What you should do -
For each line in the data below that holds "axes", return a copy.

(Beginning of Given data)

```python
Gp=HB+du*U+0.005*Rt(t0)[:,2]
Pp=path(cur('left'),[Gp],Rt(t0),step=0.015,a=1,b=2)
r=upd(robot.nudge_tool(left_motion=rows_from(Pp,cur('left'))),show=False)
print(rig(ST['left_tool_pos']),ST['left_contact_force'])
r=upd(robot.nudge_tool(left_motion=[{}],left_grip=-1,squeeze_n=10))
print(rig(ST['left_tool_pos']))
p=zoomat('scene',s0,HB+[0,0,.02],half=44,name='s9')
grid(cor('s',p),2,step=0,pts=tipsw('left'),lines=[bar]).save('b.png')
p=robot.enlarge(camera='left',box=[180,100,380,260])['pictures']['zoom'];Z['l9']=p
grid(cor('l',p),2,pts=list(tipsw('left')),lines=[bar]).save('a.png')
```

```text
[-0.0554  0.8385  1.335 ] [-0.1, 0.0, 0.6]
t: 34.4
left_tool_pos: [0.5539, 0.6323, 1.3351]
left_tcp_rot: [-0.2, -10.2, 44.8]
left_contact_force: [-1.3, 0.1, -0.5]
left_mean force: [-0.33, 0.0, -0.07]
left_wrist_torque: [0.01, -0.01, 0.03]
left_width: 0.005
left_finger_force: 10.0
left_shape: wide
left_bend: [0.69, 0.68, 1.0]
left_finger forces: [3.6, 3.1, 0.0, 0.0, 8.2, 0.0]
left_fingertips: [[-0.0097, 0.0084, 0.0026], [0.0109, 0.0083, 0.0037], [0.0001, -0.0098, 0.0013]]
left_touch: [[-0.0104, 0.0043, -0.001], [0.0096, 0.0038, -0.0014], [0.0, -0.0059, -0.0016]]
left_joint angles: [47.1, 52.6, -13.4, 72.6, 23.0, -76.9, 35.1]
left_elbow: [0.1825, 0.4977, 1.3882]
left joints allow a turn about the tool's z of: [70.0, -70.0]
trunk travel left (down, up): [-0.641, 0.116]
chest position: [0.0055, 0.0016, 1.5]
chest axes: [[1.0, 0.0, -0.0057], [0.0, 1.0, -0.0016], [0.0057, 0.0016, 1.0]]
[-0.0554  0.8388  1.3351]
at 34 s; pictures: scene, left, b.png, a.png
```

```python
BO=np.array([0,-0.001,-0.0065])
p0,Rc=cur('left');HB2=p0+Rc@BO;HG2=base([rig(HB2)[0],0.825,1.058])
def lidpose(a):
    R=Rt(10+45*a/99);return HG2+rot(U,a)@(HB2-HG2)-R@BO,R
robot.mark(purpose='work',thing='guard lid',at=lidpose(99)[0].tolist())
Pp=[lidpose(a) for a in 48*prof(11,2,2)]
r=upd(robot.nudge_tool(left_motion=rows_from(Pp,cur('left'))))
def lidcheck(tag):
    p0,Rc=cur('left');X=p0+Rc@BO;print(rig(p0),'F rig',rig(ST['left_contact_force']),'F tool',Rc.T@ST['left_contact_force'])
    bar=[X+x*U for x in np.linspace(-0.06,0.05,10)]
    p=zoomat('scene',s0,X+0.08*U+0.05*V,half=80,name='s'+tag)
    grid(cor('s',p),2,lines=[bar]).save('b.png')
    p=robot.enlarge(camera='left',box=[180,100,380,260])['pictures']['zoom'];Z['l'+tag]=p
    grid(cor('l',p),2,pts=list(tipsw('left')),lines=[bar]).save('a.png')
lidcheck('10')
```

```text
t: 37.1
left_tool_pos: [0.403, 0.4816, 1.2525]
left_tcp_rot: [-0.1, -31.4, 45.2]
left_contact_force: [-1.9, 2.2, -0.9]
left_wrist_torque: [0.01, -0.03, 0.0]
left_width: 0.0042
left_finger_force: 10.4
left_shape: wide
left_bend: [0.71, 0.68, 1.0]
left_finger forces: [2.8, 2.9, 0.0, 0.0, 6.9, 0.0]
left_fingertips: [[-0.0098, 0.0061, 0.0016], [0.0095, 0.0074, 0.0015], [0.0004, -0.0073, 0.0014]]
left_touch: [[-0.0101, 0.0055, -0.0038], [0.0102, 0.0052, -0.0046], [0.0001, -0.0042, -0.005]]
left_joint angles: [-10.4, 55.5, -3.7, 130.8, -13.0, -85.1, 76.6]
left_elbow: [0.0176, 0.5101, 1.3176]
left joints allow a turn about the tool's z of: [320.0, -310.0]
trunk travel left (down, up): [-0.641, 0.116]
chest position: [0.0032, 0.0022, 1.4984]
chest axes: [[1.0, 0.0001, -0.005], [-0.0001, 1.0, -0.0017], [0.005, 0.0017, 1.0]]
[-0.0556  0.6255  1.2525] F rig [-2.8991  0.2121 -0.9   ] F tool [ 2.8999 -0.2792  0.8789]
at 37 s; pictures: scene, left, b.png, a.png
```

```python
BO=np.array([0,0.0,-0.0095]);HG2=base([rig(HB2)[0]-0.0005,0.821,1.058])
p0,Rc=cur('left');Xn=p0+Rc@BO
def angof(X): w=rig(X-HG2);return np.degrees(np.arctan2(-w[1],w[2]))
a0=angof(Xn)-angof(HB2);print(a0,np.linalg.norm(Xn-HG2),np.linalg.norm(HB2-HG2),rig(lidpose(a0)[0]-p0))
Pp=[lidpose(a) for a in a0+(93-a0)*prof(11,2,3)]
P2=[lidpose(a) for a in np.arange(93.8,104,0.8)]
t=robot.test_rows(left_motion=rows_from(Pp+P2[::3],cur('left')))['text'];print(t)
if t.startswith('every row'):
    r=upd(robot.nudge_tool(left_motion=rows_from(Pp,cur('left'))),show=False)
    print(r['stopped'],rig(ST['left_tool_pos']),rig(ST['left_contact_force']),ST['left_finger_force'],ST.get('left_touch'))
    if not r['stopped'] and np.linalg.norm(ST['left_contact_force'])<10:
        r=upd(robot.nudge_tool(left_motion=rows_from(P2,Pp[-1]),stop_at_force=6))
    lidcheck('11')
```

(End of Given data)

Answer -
chest axes: [[1.0, 0.0, -0.0057], [0.0, 1.0, -0.0016], [0.0057, 0.0016, 1.0]]
chest axes: [[1.0, 0.0001, -0.005], [-0.0001, 1.0, -0.0017], [0.005, 0.0017, 1.0]]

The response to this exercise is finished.